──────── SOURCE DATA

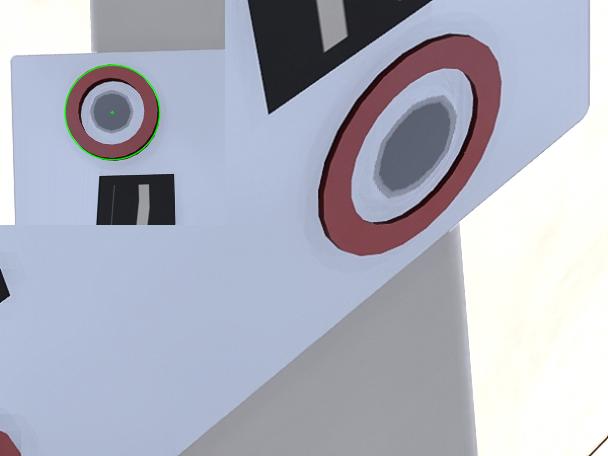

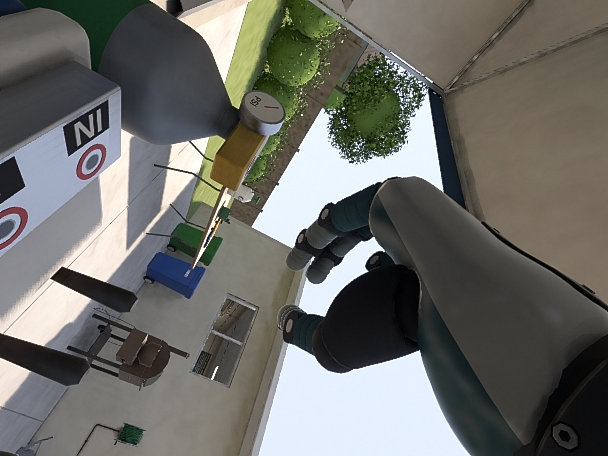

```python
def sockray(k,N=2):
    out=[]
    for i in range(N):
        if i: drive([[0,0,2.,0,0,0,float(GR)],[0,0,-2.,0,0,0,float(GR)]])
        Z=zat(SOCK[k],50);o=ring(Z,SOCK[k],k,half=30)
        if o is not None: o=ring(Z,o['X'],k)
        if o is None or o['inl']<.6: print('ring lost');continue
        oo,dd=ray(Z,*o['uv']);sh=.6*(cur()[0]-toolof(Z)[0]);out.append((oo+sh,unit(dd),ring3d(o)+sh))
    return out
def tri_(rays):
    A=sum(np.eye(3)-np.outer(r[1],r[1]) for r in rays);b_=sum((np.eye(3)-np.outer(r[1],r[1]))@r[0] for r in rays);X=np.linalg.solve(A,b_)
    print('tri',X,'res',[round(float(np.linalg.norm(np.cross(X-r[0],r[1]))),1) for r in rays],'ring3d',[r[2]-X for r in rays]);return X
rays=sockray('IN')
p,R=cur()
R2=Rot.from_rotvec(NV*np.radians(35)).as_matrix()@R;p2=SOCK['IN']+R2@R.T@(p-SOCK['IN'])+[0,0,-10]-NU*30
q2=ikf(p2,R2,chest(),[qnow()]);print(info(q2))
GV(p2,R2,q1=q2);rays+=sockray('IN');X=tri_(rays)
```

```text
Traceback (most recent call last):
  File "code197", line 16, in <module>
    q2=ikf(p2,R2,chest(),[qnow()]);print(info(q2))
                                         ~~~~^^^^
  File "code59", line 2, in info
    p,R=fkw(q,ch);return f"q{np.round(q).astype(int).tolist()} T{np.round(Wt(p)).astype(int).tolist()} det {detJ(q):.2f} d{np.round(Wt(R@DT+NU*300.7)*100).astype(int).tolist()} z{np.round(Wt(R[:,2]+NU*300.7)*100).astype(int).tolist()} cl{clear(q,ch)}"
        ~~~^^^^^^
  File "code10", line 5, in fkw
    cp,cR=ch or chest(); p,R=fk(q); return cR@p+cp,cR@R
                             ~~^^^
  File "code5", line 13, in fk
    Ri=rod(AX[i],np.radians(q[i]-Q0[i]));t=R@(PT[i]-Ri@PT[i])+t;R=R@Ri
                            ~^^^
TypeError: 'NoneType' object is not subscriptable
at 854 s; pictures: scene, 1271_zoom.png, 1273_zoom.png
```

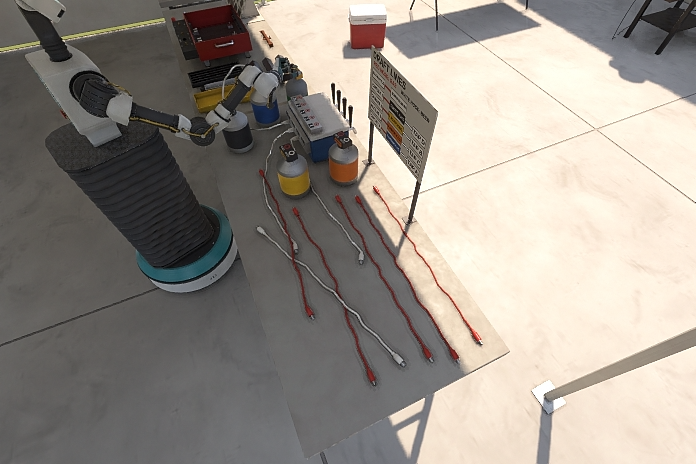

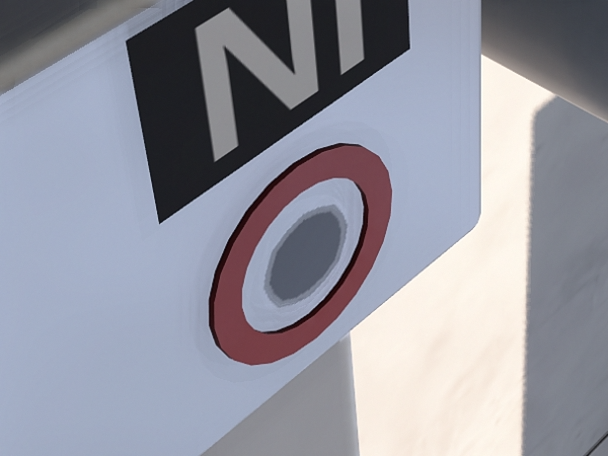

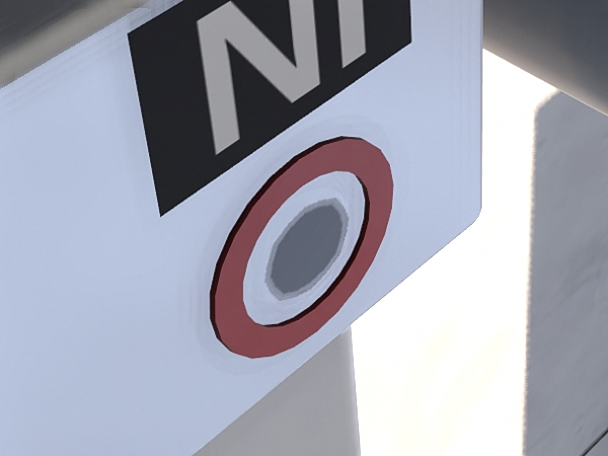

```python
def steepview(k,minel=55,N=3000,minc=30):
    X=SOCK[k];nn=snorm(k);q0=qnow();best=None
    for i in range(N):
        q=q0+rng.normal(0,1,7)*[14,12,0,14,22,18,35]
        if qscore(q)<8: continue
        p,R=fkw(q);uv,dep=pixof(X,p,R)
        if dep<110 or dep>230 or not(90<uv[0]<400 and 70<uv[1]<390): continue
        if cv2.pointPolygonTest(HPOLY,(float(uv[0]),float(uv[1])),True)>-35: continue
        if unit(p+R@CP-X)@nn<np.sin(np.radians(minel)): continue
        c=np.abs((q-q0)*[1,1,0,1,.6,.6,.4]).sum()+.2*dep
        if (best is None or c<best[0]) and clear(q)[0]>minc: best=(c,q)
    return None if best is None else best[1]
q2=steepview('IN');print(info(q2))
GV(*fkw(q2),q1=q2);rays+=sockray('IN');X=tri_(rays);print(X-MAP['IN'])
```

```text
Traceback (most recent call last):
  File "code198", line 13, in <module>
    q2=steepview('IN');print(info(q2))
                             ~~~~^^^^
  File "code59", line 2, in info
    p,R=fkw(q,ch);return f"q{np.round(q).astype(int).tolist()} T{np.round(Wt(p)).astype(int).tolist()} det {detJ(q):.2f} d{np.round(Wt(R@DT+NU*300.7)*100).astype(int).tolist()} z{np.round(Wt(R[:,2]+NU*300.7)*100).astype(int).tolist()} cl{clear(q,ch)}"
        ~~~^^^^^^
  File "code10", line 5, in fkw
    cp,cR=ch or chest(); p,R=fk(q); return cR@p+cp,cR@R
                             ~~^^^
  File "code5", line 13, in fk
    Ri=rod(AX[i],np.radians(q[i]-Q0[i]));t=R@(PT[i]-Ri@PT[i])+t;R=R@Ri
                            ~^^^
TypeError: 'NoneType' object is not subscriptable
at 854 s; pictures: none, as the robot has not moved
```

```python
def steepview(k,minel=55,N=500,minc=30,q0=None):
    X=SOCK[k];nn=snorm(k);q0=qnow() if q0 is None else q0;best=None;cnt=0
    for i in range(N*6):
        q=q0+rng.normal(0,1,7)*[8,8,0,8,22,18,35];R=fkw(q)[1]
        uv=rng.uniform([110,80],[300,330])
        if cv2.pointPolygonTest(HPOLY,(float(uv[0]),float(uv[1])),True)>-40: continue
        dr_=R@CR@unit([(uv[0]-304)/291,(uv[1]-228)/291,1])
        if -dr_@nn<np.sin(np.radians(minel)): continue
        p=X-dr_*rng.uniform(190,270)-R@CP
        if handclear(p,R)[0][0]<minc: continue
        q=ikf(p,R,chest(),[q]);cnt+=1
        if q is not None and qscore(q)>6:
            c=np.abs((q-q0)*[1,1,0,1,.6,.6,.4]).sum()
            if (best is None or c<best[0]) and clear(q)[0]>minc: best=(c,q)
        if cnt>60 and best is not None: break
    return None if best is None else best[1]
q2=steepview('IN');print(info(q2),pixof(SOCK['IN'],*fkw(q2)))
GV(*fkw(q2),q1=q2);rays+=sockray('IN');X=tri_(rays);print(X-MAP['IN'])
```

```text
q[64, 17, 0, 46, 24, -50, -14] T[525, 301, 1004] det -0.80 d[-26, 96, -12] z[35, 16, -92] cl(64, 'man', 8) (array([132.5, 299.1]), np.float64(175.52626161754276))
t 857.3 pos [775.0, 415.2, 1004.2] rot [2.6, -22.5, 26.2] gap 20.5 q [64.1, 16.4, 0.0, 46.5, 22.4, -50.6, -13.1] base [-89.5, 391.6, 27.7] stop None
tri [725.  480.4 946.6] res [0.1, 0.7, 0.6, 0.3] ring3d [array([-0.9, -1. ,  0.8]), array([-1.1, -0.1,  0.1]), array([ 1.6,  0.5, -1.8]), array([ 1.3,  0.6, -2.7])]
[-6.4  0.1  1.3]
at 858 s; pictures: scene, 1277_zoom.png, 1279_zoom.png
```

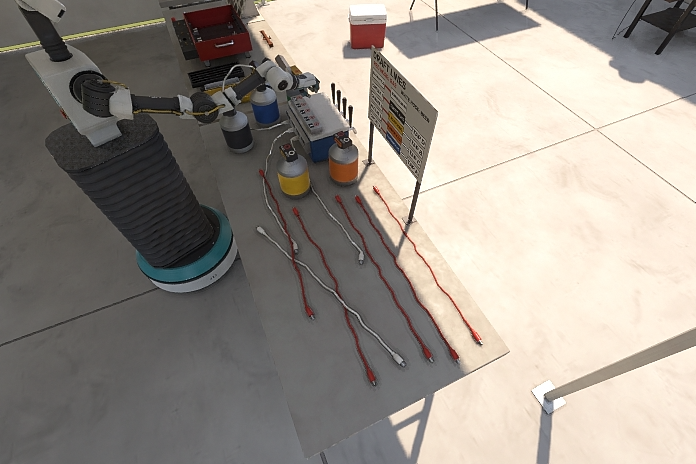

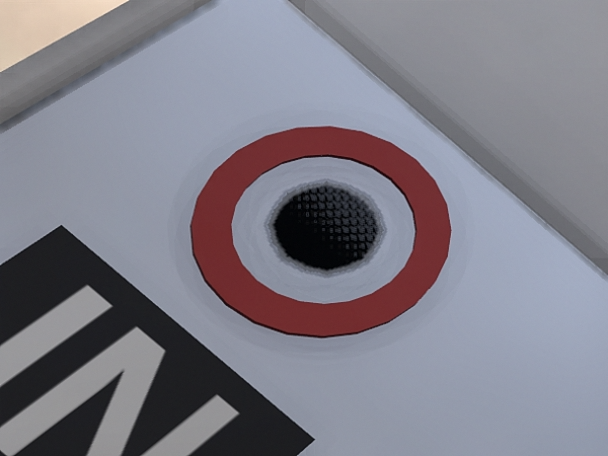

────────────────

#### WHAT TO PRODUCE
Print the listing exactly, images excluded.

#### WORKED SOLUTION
```python
def sockray(k,N=2):
    out=[]
    for i in range(N):
        if i: drive([[0,0,2.,0,0,0,float(GR)],[0,0,-2.,0,0,0,float(GR)]])
        Z=zat(SOCK[k],50);o=ring(Z,SOCK[k],k,half=30)
        if o is not None: o=ring(Z,o['X'],k)
        if o is None or o['inl']<.6: print('ring lost');continue
        oo,dd=ray(Z,*o['uv']);sh=.6*(cur()[0]-toolof(Z)[0]);out.append((oo+sh,unit(dd),ring3d(o)+sh))
    return out
def tri_(rays):
    A=sum(np.eye(3)-np.outer(r[1],r[1]) for r in rays);b_=sum((np.eye(3)-np.outer(r[1],r[1]))@r[0] for r in rays);X=np.linalg.solve(A,b_)
    print('tri',X,'res',[round(float(np.linalg.norm(np.cross(X-r[0],r[1]))),1) for r in rays],'ring3d',[r[2]-X for r in rays]);return X
rays=sockray('IN')
p,R=cur()
R2=Rot.from_rotvec(NV*np.radians(35)).as_matrix()@R;p2=SOCK['IN']+R2@R.T@(p-SOCK['IN'])+[0,0,-10]-NU*30
q2=ikf(p2,R2,chest(),[qnow()]);print(info(q2))
GV(p2,R2,q1=q2);rays+=sockray('IN');X=tri_(rays)
```

```text
Traceback (most recent call last):
  File "code197", line 16, in <module>
    q2=ikf(p2,R2,chest(),[qnow()]);print(info(q2))
                                         ~~~~^^^^
  File "code59", line 2, in info
    p,R=fkw(q,ch);return f"q{np.round(q).astype(int).tolist()} T{np.round(Wt(p)).astype(int).tolist()} det {detJ(q):.2f} d{np.round(Wt(R@DT+NU*300.7)*100).astype(int).tolist()} z{np.round(Wt(R[:,2]+NU*300.7)*100).astype(int).tolist()} cl{clear(q,ch)}"
        ~~~^^^^^^
  File "code10", line 5, in fkw
    cp,cR=ch or chest(); p,R=fk(q); return cR@p+cp,cR@R
                             ~~^^^
  File "code5", line 13, in fk
    Ri=rod(AX[i],np.radians(q[i]-Q0[i]));t=R@(PT[i]-Ri@PT[i])+t;R=R@Ri
                            ~^^^
TypeError: 'NoneType' object is not subscriptable
at 854 s; pictures: scene, 1271_zoom.png, 1273_zoom.png
```




```python
def steepview(k,minel=55,N=3000,minc=30):
    X=SOCK[k];nn=snorm(k);q0=qnow();best=None
    for i in range(N):
        q=q0+rng.normal(0,1,7)*[14,12,0,14,22,18,35]
        if qscore(q)<8: continue
        p,R=fkw(q);uv,dep=pixof(X,p,R)
        if dep<110 or dep>230 or not(90<uv[0]<400 and 70<uv[1]<390): continue
        if cv2.pointPolygonTest(HPOLY,(float(uv[0]),float(uv[1])),True)>-35: continue
        if unit(p+R@CP-X)@nn<np.sin(np.radians(minel)): continue
        c=np.abs((q-q0)*[1,1,0,1,.6,.6,.4]).sum()+.2*dep
        if (best is None or c<best[0]) and clear(q)[0]>minc: best=(c,q)
    return None if best is None else best[1]
q2=steepview('IN');print(info(q2))
GV(*fkw(q2),q1=q2);rays+=sockray('IN');X=tri_(rays);print(X-MAP['IN'])
```

```text
Traceback (most recent call last):
  File "code198", line 13, in <module>
    q2=steepview('IN');print(info(q2))
                             ~~~~^^^^
  File "code59", line 2, in info
    p,R=fkw(q,ch);return f"q{np.round(q).astype(int).tolist()} T{np.round(Wt(p)).astype(int).tolist()} det {detJ(q):.2f} d{np.round(Wt(R@DT+NU*300.7)*100).astype(int).tolist()} z{np.round(Wt(R[:,2]+NU*300.7)*100).astype(int).tolist()} cl{clear(q,ch)}"
        ~~~^^^^^^
  File "code10", line 5, in fkw
    cp,cR=ch or chest(); p,R=fk(q); return cR@p+cp,cR@R
                             ~~^^^
  File "code5", line 13, in fk
    Ri=rod(AX[i],np.radians(q[i]-Q0[i]));t=R@(PT[i]-Ri@PT[i])+t;R=R@Ri
                            ~^^^
TypeError: 'NoneType' object is not subscriptable
at 854 s; pictures: none, as the robot has not moved
```

```python
def steepview(k,minel=55,N=500,minc=30,q0=None):
    X=SOCK[k];nn=snorm(k);q0=qnow() if q0 is None else q0;best=None;cnt=0
    for i in range(N*6):
        q=q0+rng.normal(0,1,7)*[8,8,0,8,22,18,35];R=fkw(q)[1]
        uv=rng.uniform([110,80],[300,330])
        if cv2.pointPolygonTest(HPOLY,(float(uv[0]),float(uv[1])),True)>-40: continue
        dr_=R@CR@unit([(uv[0]-304)/291,(uv[1]-228)/291,1])
        if -dr_@nn<np.sin(np.radians(minel)): continue
        p=X-dr_*rng.uniform(190,270)-R@CP
        if handclear(p,R)[0][0]<minc: continue
        q=ikf(p,R,chest(),[q]);cnt+=1
        if q is not None and qscore(q)>6:
            c=np.abs((q-q0)*[1,1,0,1,.6,.6,.4]).sum()
            if (best is None or c<best[0]) and clear(q)[0]>minc: best=(c,q)
        if cnt>60 and best is not None: break
    return None if best is None else best[1]
q2=steepview('IN');print(info(q2),pixof(SOCK['IN'],*fkw(q2)))
GV(*fkw(q2),q1=q2);rays+=sockray('IN');X=tri_(rays);print(X-MAP['IN'])
```

```text
q[64, 17, 0, 46, 24, -50, -14] T[525, 301, 1004] det -0.80 d[-26, 96, -12] z[35, 16, -92] cl(64, 'man', 8) (array([132.5, 299.1]), np.float64(175.52626161754276))
t 857.3 pos [775.0, 415.2, 1004.2] rot [2.6, -22.5, 26.2] gap 20.5 q [64.1, 16.4, 0.0, 46.5, 22.4, -50.6, -13.1] base [-89.5, 391.6, 27.7] stop None
tri [725.  480.4 946.6] res [0.1, 0.7, 0.6, 0.3] ring3d [array([-0.9, -1. ,  0.8]), array([-1.1, -0.1,  0.1]), array([ 1.6,  0.5, -1.8]), array([ 1.3,  0.6, -2.7])]
[-6.4  0.1  1.3]
at 858 s; pictures: scene, 1277_zoom.png, 1279_zoom.png
```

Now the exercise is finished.